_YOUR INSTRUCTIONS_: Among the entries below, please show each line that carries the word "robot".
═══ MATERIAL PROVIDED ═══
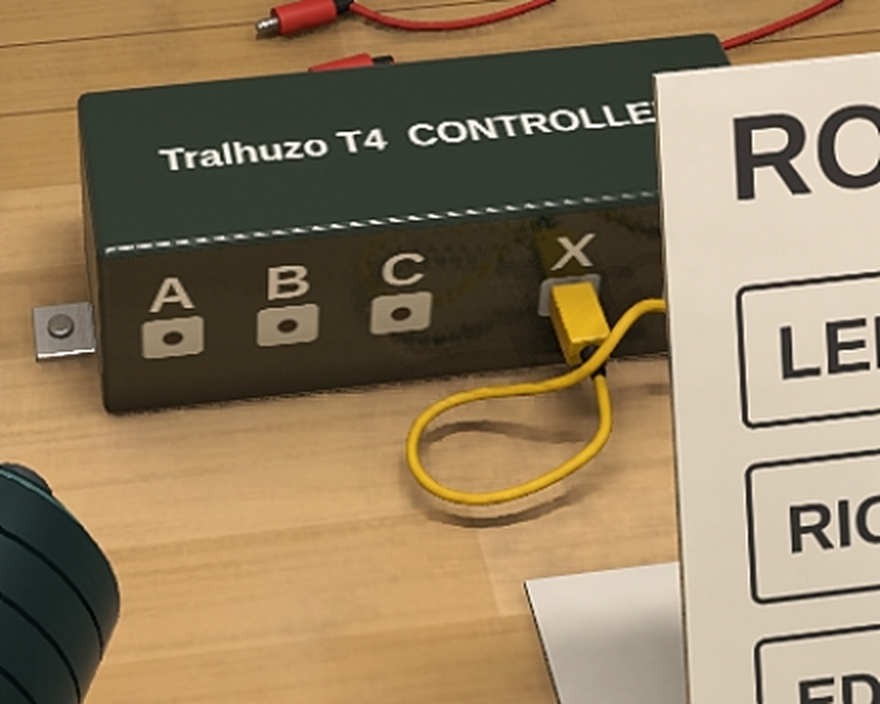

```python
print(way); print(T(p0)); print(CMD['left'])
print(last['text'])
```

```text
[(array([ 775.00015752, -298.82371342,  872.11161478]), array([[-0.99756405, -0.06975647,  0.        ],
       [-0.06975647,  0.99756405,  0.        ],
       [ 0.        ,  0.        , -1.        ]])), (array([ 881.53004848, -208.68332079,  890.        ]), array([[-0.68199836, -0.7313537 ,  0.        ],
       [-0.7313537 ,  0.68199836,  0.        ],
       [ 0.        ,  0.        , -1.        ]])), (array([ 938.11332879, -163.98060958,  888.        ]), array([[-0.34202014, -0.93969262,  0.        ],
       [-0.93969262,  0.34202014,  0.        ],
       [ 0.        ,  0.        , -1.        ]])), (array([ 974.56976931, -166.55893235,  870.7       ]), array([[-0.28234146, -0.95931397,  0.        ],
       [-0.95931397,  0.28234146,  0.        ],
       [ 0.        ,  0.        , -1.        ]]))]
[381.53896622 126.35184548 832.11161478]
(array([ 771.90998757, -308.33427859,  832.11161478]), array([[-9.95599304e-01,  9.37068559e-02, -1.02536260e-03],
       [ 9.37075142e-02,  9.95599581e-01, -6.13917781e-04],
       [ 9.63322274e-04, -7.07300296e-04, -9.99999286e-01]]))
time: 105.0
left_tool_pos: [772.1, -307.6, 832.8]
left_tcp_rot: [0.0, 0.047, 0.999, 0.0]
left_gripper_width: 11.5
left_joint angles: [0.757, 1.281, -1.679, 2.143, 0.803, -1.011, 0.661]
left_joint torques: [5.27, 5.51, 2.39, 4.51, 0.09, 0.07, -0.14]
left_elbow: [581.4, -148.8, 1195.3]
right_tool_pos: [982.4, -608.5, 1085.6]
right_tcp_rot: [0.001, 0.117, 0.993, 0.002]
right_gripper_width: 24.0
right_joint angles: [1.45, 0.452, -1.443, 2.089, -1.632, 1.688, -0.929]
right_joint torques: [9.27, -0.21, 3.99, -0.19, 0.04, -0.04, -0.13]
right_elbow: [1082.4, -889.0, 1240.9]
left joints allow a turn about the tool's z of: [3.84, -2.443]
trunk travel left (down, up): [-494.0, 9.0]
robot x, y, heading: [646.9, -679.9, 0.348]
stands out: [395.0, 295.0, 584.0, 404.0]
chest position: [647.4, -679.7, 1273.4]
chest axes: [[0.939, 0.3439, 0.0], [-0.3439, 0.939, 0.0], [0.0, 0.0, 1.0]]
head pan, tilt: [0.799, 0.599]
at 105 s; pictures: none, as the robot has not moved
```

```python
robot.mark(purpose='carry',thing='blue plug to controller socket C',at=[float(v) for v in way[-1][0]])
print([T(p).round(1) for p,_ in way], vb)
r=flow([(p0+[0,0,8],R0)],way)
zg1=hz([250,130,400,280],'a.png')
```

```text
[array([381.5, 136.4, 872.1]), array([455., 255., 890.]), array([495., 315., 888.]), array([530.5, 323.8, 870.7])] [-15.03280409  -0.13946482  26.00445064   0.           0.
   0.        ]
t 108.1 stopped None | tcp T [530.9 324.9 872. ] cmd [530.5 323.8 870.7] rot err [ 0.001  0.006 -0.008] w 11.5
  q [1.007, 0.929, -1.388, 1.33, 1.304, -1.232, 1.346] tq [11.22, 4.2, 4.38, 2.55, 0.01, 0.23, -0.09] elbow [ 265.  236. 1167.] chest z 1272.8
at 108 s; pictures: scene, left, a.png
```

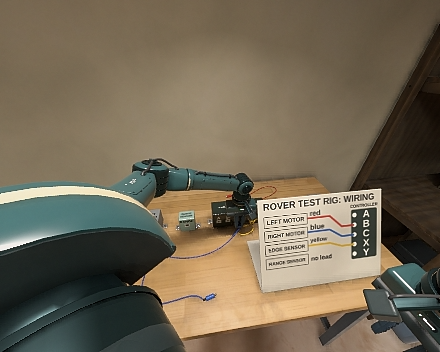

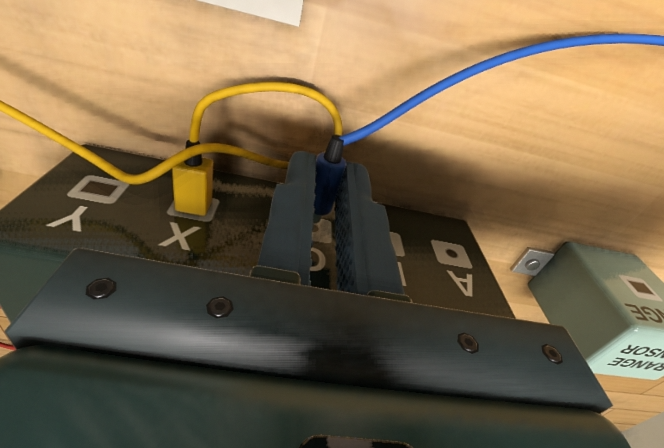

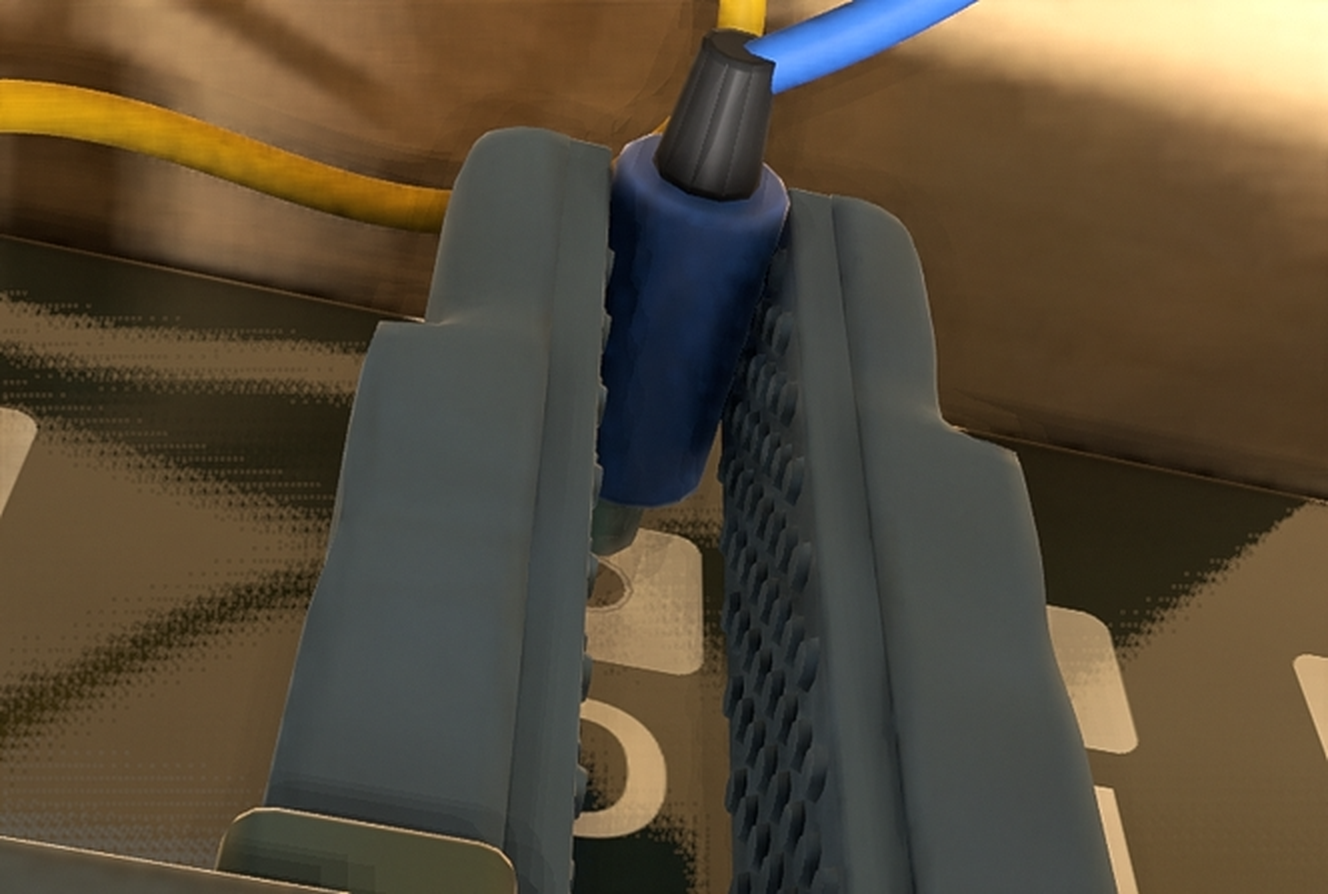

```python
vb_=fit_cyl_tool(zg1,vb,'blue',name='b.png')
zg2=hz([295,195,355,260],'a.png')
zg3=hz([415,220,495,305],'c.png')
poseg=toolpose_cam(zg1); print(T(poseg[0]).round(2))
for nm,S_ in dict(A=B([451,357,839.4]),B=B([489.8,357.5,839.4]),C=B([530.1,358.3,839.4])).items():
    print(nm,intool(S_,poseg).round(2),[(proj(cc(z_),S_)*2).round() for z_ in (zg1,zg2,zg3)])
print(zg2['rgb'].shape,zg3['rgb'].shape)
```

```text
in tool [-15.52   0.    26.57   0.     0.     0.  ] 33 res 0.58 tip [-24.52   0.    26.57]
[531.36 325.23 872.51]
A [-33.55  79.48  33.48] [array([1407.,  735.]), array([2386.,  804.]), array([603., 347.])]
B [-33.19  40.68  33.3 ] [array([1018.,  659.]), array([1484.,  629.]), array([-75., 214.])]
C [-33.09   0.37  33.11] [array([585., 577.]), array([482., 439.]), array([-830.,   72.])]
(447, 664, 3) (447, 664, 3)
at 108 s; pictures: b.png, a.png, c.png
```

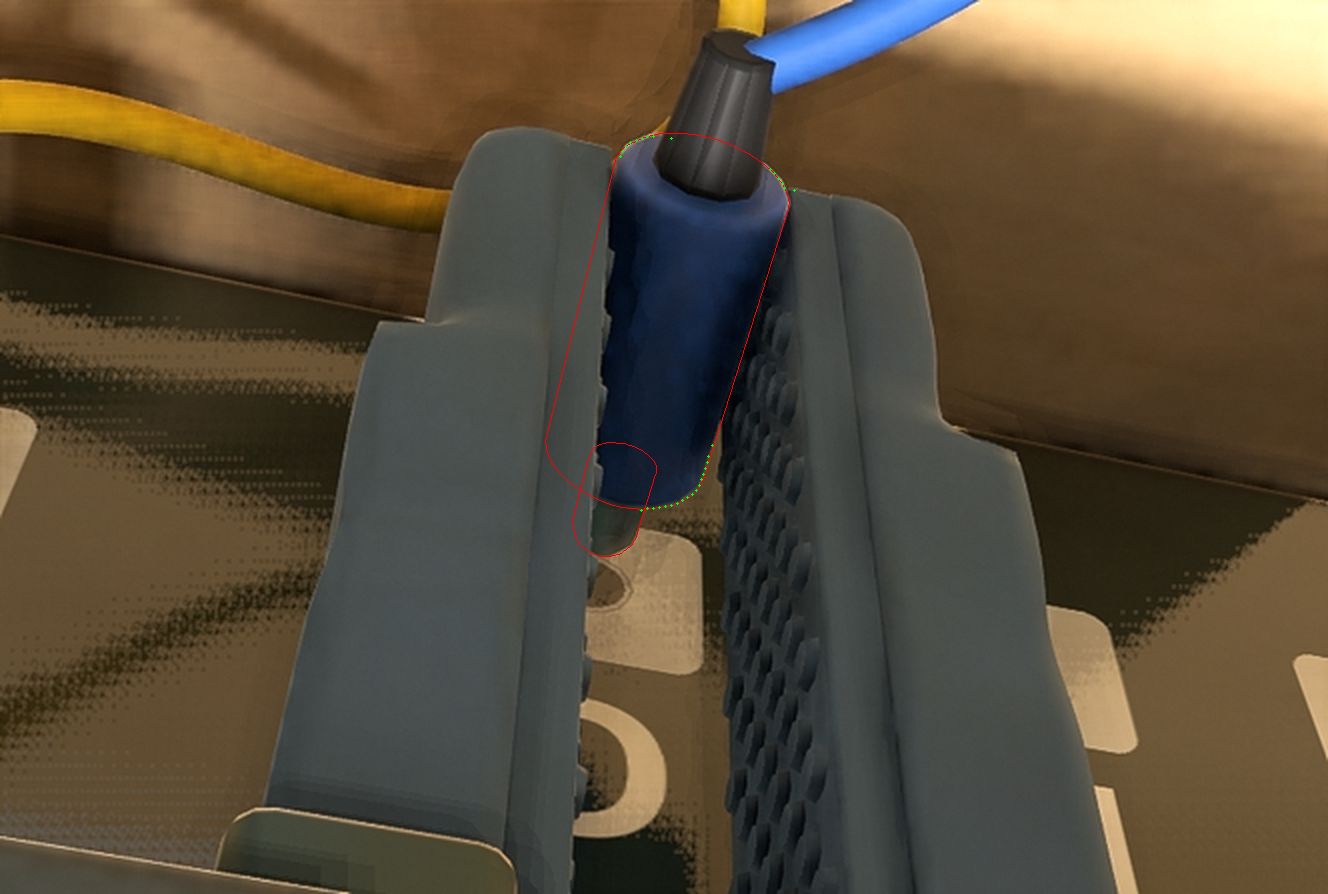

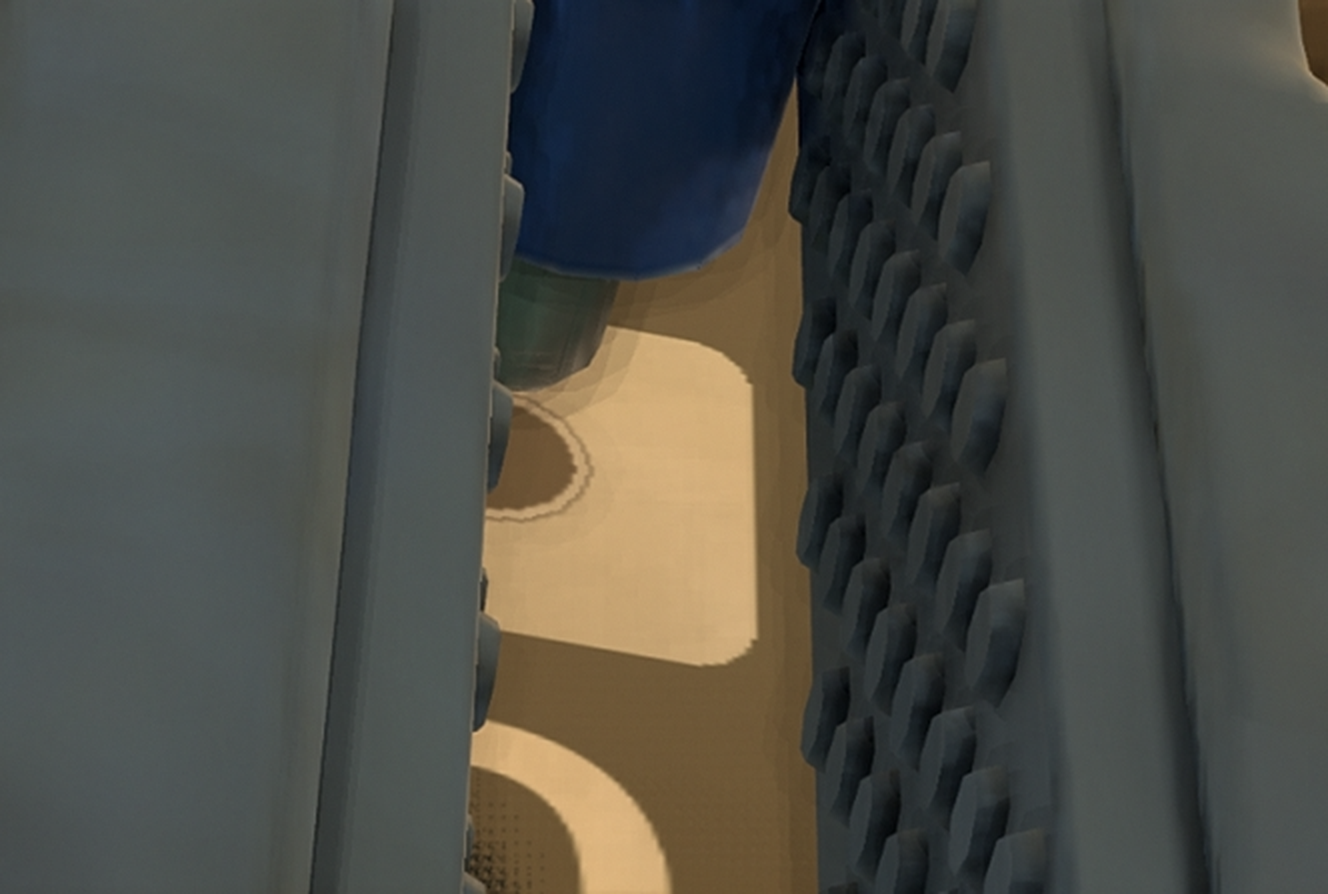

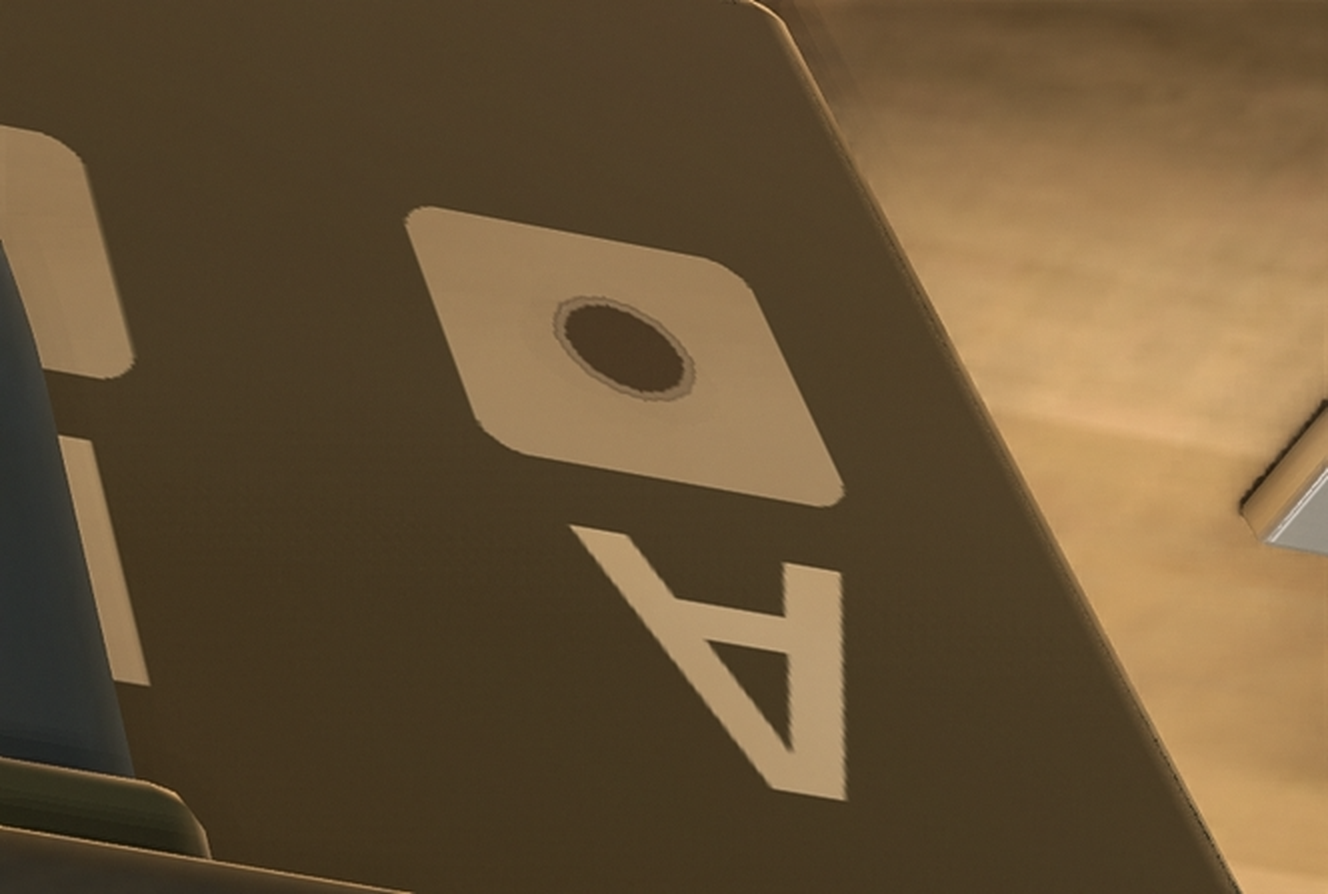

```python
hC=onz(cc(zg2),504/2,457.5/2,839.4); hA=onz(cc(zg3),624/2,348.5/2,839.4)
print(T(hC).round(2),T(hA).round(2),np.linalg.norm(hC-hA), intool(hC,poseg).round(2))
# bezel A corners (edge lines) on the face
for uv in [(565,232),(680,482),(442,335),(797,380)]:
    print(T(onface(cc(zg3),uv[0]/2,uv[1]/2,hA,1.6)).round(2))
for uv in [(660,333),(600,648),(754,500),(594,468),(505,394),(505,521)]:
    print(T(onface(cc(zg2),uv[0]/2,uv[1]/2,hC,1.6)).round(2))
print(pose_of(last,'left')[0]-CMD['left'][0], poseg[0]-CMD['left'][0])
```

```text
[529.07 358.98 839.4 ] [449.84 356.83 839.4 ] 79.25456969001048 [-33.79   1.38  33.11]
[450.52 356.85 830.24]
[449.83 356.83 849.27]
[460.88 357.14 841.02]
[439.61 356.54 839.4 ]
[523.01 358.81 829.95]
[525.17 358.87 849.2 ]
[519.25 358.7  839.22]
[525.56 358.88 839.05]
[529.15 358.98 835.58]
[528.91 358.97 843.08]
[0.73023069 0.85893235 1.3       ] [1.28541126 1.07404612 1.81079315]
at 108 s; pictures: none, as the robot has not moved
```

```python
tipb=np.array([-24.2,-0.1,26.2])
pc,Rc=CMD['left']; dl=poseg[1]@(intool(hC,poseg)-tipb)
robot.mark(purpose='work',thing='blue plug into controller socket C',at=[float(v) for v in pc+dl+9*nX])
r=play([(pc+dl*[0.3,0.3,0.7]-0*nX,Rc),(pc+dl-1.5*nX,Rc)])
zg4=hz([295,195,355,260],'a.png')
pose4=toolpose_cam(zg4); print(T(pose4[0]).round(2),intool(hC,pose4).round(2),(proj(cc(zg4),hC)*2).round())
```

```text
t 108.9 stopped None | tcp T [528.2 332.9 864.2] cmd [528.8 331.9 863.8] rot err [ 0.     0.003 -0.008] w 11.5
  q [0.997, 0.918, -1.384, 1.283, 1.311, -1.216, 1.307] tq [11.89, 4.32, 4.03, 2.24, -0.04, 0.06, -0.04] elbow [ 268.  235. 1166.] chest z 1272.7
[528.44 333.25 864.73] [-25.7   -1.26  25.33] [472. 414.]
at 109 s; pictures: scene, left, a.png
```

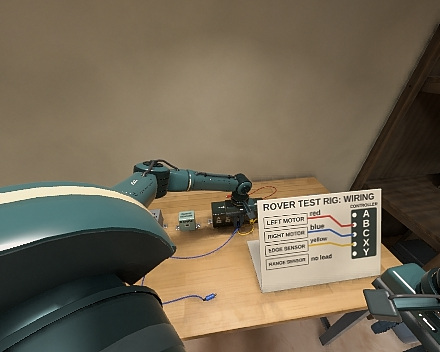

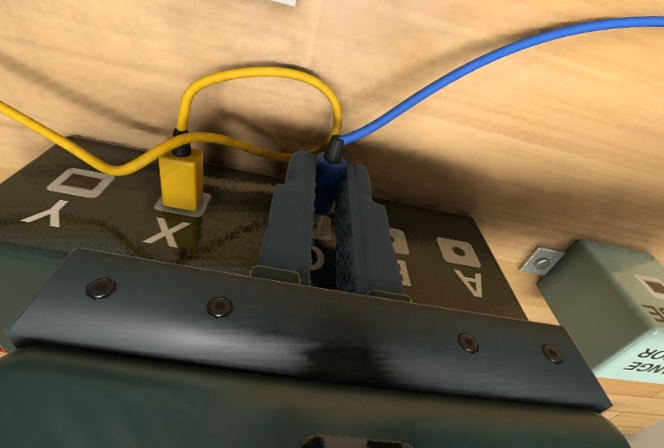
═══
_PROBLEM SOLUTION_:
robot x, y, heading: [646.9, -679.9, 0.348]
at 105 s; pictures: none, as the robot has not moved
robot.mark(purpose='carry',thing='blue plug to controller socket C',at=[float(v) for v in way[-1][0]])
at 108 s; pictures: none, as the robot has not moved
robot.mark(purpose='work',thing='blue plug into controller socket C',at=[float(v) for v in pc+dl+9*nX])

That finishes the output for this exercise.